Phase I/II study of bortezomib (VELCADE) plus rituximab-hyperCVAD alternating with bortezomib plus rituximab-high dose methotrexate/cytarabine in patients with untreated aggressive mantle cell lymphoma
The goal of this clinical research study is to learn if bortezomib (in combination with rituximab plus 2 different intensive chemotherapy regimens) can help to control the disease in patients with mantle cell lymphoma. The safety of these drug combinations will also be studied.
Disease Group: Lymphoma
Treatment Agent: Bortezomib
Treatment Location: Independent Multicenter Arrangements
Estimatated Length of Stay in Houston: Four days every 6 weeks. Occasionally additional 5 days every 3 weeks.
Return Visit: The study patients who start therapy at MDACC will remain in Houston to receive all of their therapy.
Home Care: N/A
Phase I: The primary objective of this study is to: · Determine the safety and the maximum tolerated dose (MTD) of bortezomib when added to the combination of rituximab, methotrexate, and cytarabine alternating with bortezomib, rituximab-hyperCVAD in patients with untreated aggressive mantle cell lymphoma. The secondary objectives of this study are to: · Evaluate overall response rate, complete remission rate, overall survival, and duration of remission. Phase II: The primary objective of this phase of the study is to: Evaluate the time to failure (TTF) rate following therapy with bortezomib plus rituximab-hyperCVAD alternating with bortezomib plus rituximab-high dose methotrexate/cytarabine in patients between 18 and 79 years of age with untreated aggressive mantle cell lymphoma. The secondary objective of this phase of the study is to: · Evaluate overall response rate, overall survival, and duration of remission. · Evaluate toxicity of the combination regimen. · Correlate outcome with pretreatment markers.

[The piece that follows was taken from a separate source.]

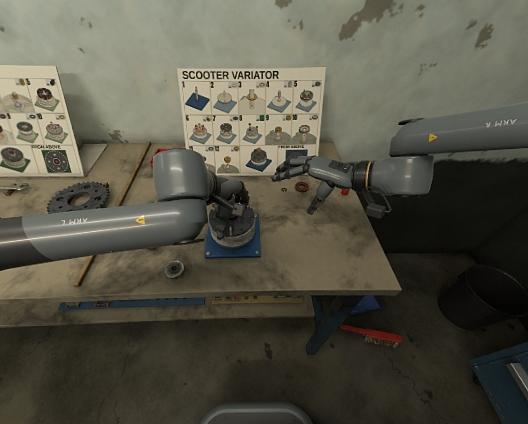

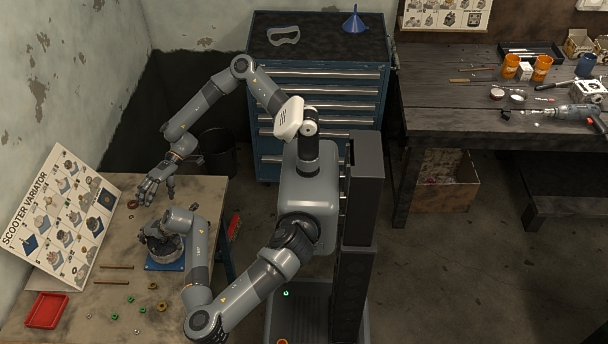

IRB Review and Approval Date: 11/16/2006
Recruitment Status: Closed
Projected Accrual: 110
1) Confirmed diagnosis of previously untreated nodular or diffuse mantle
cell lymphoma and their blastoid cytologic variant.
2) ECOG Performance status of 0, 1, or 2.

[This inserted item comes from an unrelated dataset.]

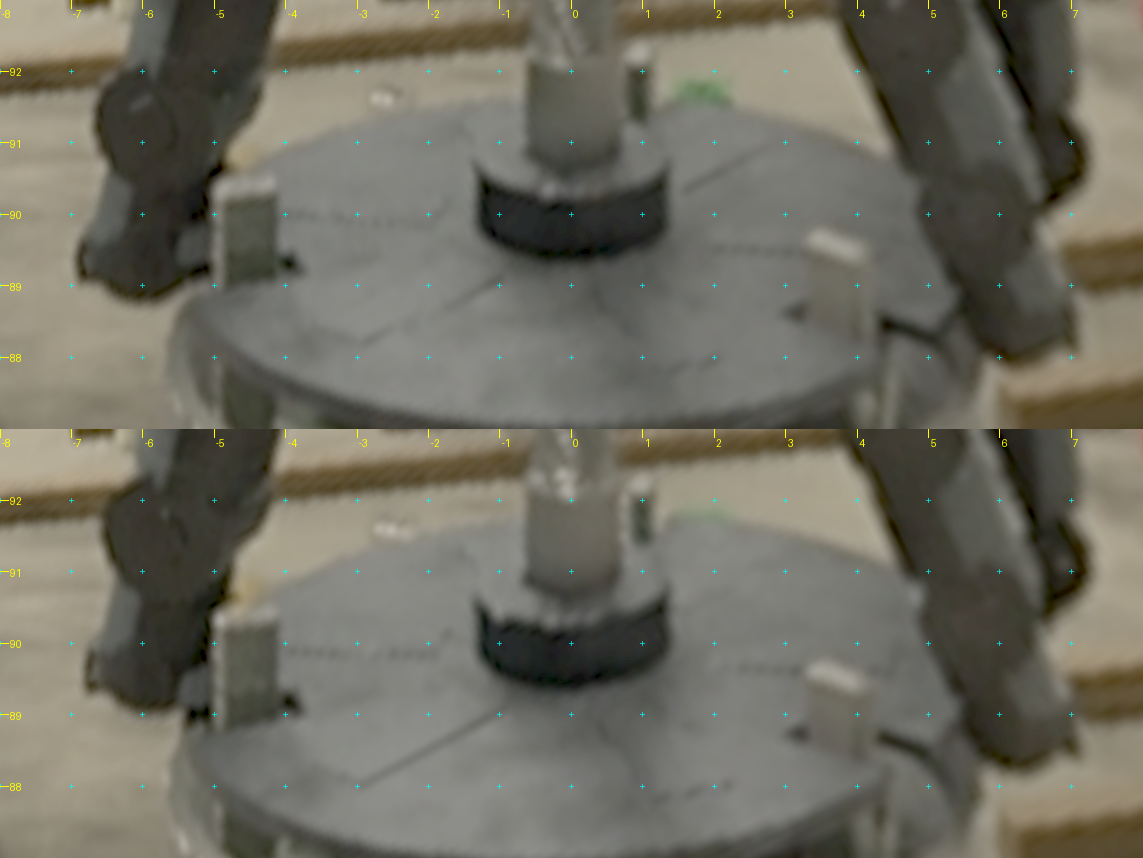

3) Serum bilirubin <1.5mg/dl and serum creatinine < 2.0 mg/dl within 14 dyas before enrollment (unless higher levels are due to lymphoma)

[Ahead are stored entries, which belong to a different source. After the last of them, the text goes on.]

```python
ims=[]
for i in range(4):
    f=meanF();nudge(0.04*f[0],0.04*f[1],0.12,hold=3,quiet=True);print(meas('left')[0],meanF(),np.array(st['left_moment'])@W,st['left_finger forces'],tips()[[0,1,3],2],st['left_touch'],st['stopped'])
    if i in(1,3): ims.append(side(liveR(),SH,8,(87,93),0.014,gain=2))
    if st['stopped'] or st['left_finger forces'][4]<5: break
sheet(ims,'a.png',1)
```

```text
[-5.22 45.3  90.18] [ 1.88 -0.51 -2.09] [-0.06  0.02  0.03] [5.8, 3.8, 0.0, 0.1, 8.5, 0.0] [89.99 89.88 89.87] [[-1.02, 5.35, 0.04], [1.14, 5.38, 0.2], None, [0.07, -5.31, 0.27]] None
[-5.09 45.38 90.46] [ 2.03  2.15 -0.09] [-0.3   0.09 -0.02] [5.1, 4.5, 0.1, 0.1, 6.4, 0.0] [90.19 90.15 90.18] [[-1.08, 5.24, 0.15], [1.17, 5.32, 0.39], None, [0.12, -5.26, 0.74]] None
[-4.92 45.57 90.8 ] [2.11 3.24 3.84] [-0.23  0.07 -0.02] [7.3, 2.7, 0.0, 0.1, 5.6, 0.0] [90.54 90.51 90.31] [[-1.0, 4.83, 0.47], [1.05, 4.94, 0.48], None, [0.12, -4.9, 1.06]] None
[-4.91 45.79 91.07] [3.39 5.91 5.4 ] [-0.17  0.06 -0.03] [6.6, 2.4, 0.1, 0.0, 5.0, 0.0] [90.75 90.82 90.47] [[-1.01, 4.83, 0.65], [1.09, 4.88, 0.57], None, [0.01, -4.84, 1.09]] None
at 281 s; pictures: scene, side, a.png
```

4) Platelet count>100,000/mm^3 and absolute neutrophil count (ANC)>1,000/mm^3 within 14 days before enrollment (unless due to lymphoma).
5) Cardiac ejection fraction >/= 50% by ECHO or MUGA.
6) Age 18 years to 79 years.
7) Patients must be willing to receive transfusions of blood products.
8) Voluntary written IRB-approved informed consent before performance of any study-related procedure not part of normal medical care, with the understanding that consent may be withdrawn by the subject at any time without prejudice to future medical care.
9) Female subject is either post-menopausal for at least 1 year before the Screening visit or surgically sterilized or if they are of childbearing potential, agree to practice 2 effective methods of birth control, at the same time (i.e., a hormonal contraceptive, intra-uterine device, diaphragm with spermicide, condom with spermicide, or abstinence) from the time of signing the informed consent through 30 days after the last dose of study treatment, or agree to completely abstain from heterosexual intercourse.
10) Male subject, even if surgically sterilized (ie, status post vasectomy) agrees to practice effective barrier contraception during the entire study treatment period and through 30 days after the last dose of study treatment, or agree to completely abstain from heterosexual intercourse.
1) HIV infection.
2) CNS involvement.
3) Co-morbid medical or psychiatric illnesses that preclude treatment with intense dose chemotherapy.
4) Concurrent or previous malignancy with < 90% probability of survival at 5 years.
5) Patient has >/= Grade 2 peripheral neuropathy within 14 days before enrollment.
6) Myocardial infarction within 6 months prior to enrollment or has New York Heart Association (NYHA) Class III or IV heart failure, uncontrolled angina, severe uncontrolled ventricular arrhythmias, or electrocardiographic evidence of acute ischemia or active conduction system abnormalities. Prior to study entry, any ECG abnormality at Screening has to be documented by the investigator as not medically relevant.
7) Patient has hypersensitivity to bortezomib, boron or mannitol.
8) Female subject is pregnant or breast-feeding. Confirmation that the subject is not pregnant must be established by a negative serum B-human chorionic gonadotropin (B-hCG) pregnancy test result obtained during screening. Pregnancy testing is not required for post-menopausal or surgically sterilized women.
9) Participating in clinical trials with other investigational agents not included in this trial within 14 days of the start of this trial and throughout the duration of this trial.
10) Radiation therapy within 3 weeks before randomization. Enrollment of subjects who require concurrent radiotherapy (which must be localized in its field size) should be deferred until the radiotherapy is completed and 3 weeks have elapsed since the last date of therapy.